Regression analysis of longitudinal binary data with time-dependent environmental covariates: bias and efficiency

Jonathan S. Schildcrout*

Department of Biostatistics, Vanderbilt University, S-2323 Medical Center North, Nashville, TN 37232-2158, USA jonathan.schildcrout{at}vanderbilt.edu

Patrick J. Heagerty

Department of Biostatistics, University of Washington, F-600 Health Sciences Building, Campus Mail Stop 357232, Seattle, WA 98195-7232, USA

* To whom correspondence should be addressed.
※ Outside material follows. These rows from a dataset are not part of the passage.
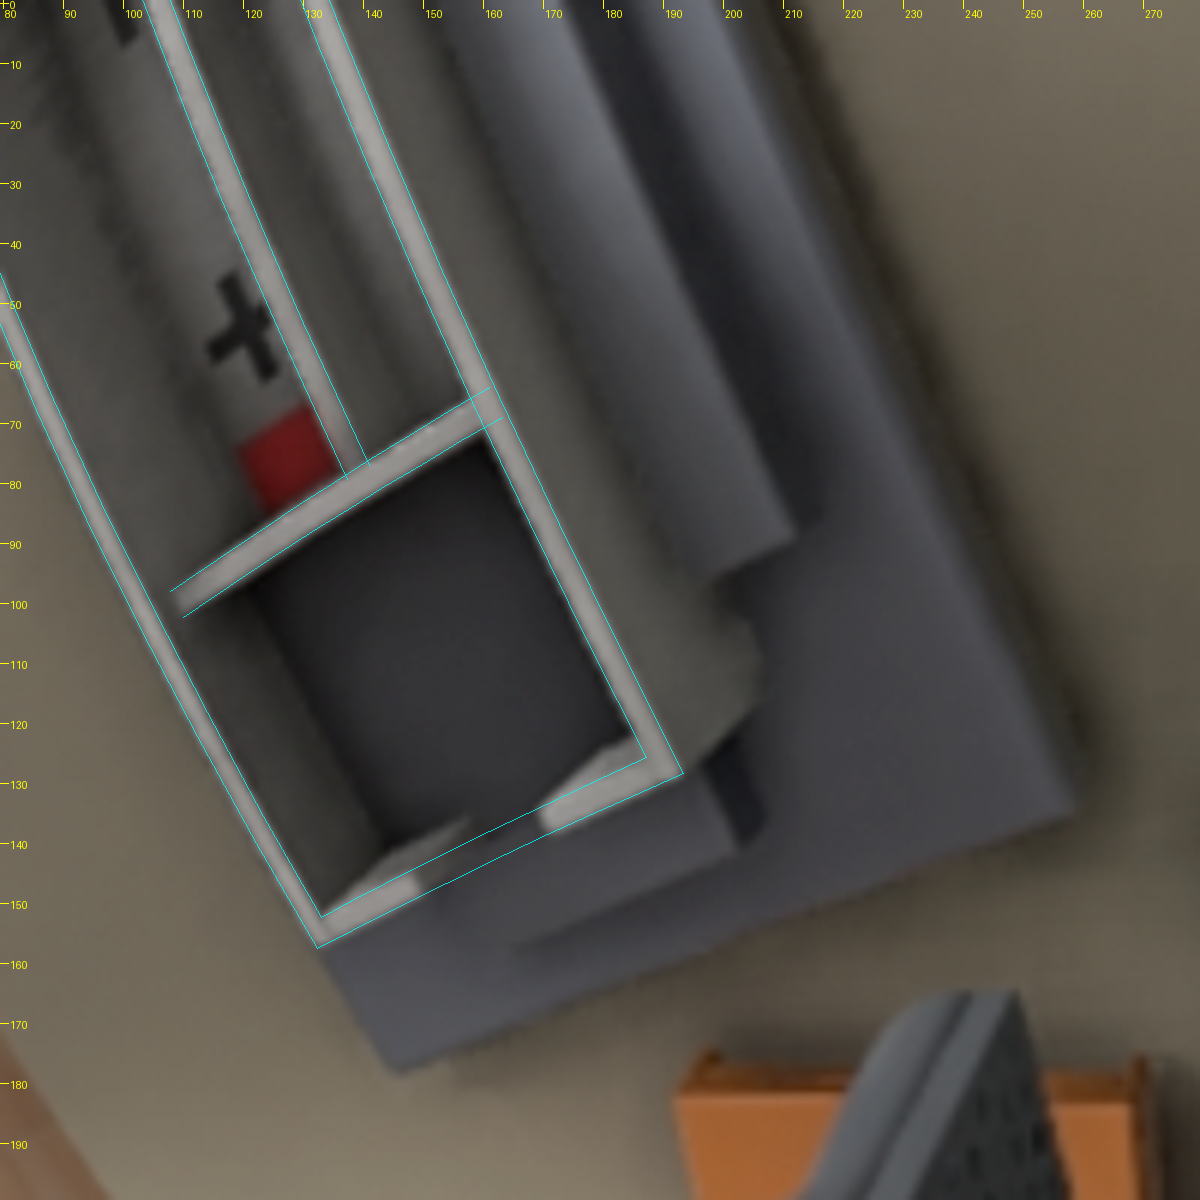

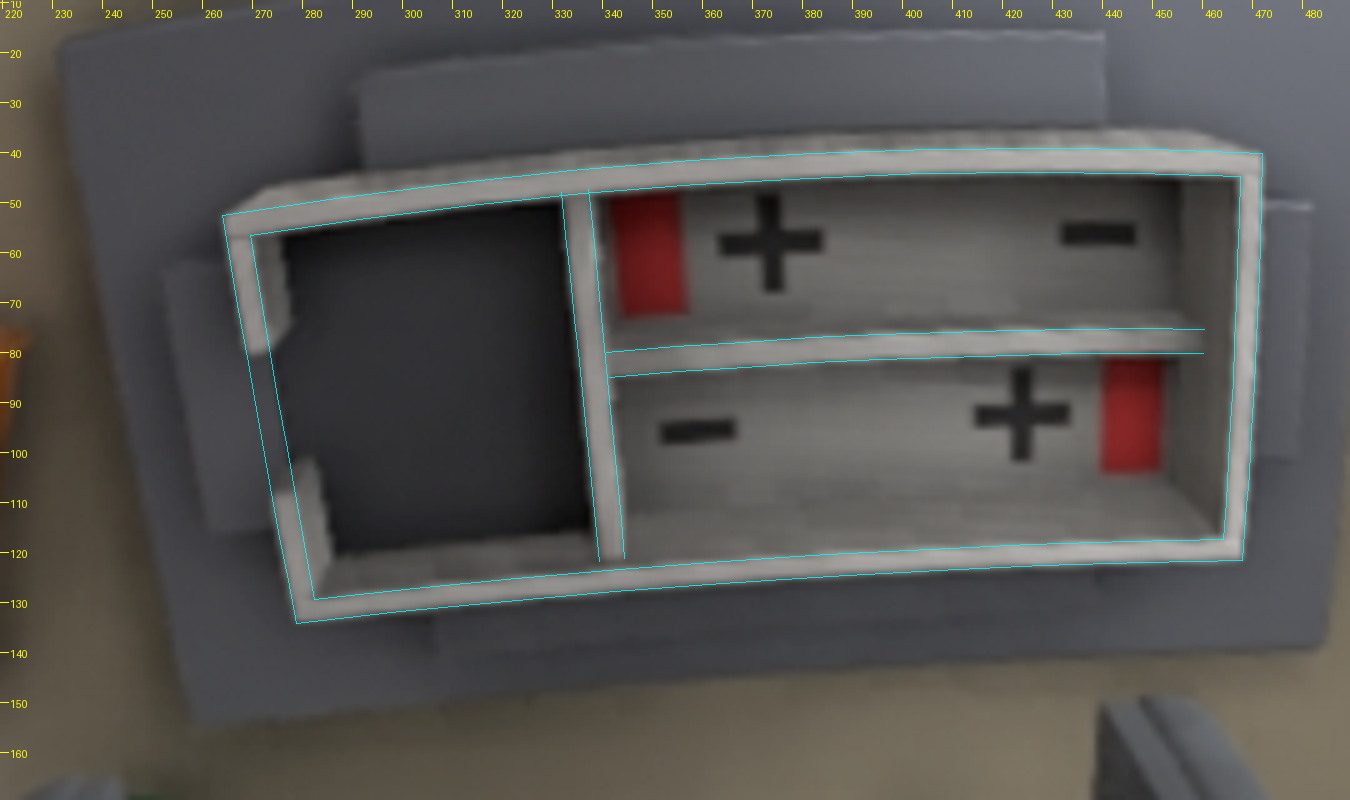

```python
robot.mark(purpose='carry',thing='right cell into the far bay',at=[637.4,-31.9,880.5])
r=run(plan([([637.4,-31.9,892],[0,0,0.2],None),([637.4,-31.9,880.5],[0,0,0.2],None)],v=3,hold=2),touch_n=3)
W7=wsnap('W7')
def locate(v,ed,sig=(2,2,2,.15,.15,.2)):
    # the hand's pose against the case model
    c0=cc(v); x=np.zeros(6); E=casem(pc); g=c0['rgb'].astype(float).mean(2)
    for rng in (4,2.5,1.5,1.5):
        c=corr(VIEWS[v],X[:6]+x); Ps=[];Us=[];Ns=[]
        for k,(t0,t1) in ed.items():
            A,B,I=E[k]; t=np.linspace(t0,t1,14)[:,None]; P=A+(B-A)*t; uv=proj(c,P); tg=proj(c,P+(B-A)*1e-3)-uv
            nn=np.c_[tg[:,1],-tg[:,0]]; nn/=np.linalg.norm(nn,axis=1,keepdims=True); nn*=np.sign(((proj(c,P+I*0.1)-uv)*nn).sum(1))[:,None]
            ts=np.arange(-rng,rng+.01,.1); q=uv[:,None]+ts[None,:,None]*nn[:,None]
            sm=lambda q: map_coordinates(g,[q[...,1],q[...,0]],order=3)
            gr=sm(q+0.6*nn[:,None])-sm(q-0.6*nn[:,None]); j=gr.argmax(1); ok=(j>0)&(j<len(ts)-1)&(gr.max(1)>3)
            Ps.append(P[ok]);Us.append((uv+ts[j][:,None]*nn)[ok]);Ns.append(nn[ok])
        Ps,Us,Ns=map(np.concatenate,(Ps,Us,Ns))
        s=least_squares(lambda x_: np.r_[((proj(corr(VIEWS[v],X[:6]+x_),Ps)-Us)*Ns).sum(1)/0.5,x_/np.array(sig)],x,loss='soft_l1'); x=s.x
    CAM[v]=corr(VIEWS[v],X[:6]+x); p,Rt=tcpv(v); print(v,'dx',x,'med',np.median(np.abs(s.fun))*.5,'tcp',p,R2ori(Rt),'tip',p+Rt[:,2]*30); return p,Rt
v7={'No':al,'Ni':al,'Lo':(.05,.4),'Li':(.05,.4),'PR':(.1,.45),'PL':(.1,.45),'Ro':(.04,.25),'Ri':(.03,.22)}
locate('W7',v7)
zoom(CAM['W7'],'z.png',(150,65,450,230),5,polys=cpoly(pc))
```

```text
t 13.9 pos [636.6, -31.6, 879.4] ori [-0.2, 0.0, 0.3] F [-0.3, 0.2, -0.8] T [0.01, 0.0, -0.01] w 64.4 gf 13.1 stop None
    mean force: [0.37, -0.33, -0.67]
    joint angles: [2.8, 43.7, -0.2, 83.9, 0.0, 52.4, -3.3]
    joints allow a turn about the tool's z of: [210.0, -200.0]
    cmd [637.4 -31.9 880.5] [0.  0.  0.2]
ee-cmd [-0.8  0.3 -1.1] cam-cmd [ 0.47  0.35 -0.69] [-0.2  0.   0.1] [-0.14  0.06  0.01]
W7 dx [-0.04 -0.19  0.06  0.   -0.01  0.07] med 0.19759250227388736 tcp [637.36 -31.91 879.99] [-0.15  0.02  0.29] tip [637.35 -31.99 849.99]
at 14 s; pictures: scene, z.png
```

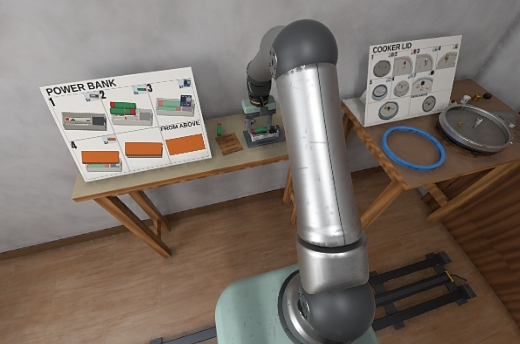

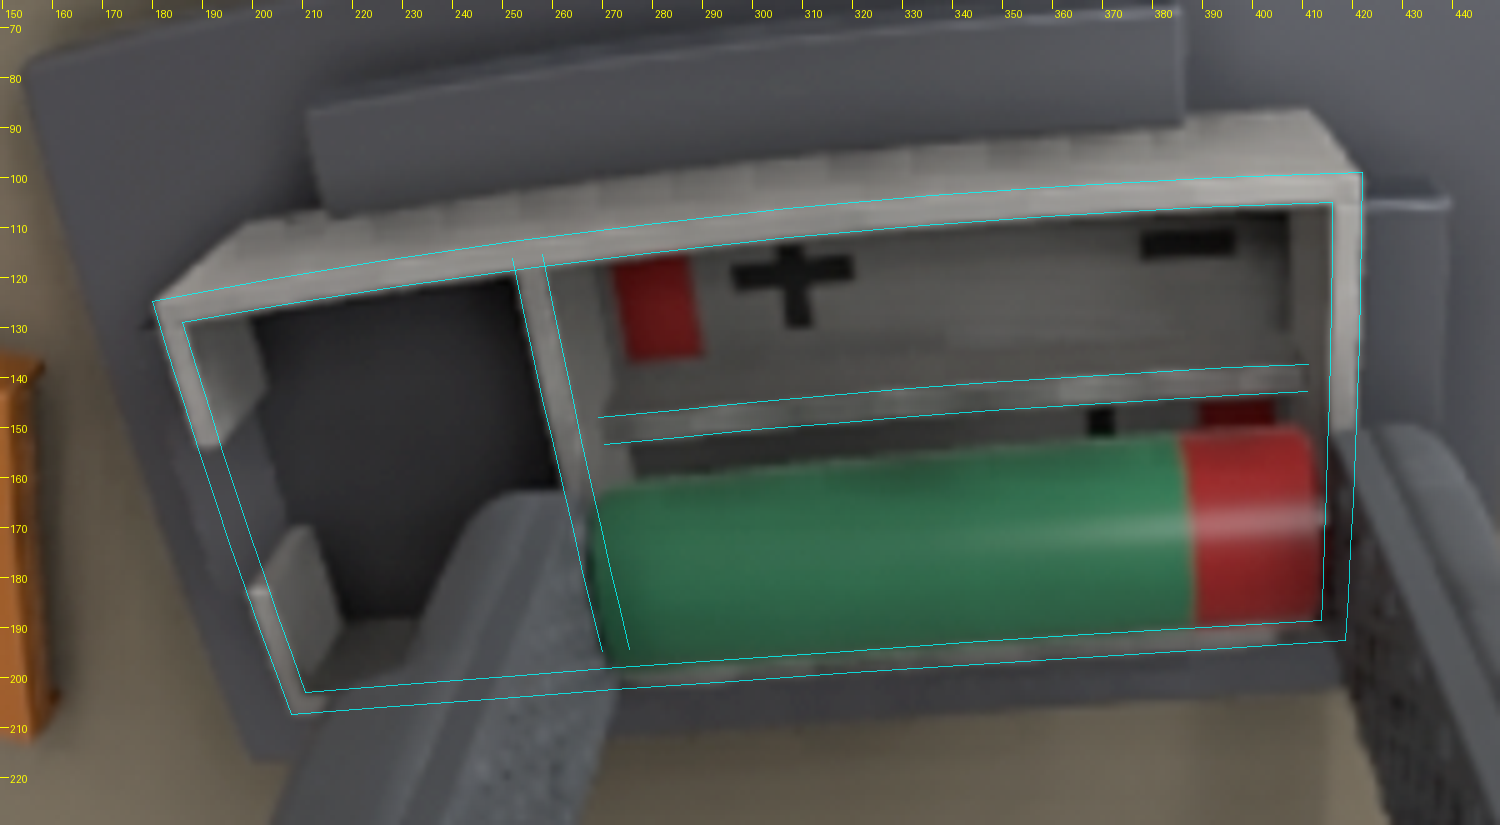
Generalized estimating equations (Liang and Zeger, 1986) is a widely used, moment-based procedure to estimate marginal regression parameters. However, a subtle and often overlooked point is that valid inference requires the mean for the response at time t to be expressed properly as a function of the complete past, present, and future values of any time-varying covariate. For example, with environmental exposures it may be necessary to express the response as a function of multiple lagged values of the covariate series. Despite the fact that multiple lagged covariates may be predictive of outcomes, researchers often focus interest on parameters in a ‘cross-sectional’ model, where the response is expressed as a function of a single lag in the covariate series. Cross-sectional models yield parameters with simple interpretations and avoid issues of collinearity associated with multiple lagged values of a covariate. Pepe and Anderson (1994), showed that parameter estimates for time-varying covariates may be biased unless the mean, given all past, present, and future covariate values, is equal to the cross-sectional mean or unless independence estimating equations are used. Although working independence avoids potential bias, many authors have shown that a poor choice for the response correlation model can lead to highly inefficient parameter estimates. The purpose of this paper is to study the bias–efficiency trade-off associated with working correlation choices for application with binary response data. We investigate data characteristics or design features (e.g. cluster size, overall response association, functional form of the response association, covariate distribution, and others) that influence the small and large sample characteristics of parameter estimates obtained from several different weighting schemes or equivalently ‘working’ covariance models. We find that the impact of covariance model choice depends highly on the specific structure of the data features, and that key aspects should be examined before choosing a weighting scheme.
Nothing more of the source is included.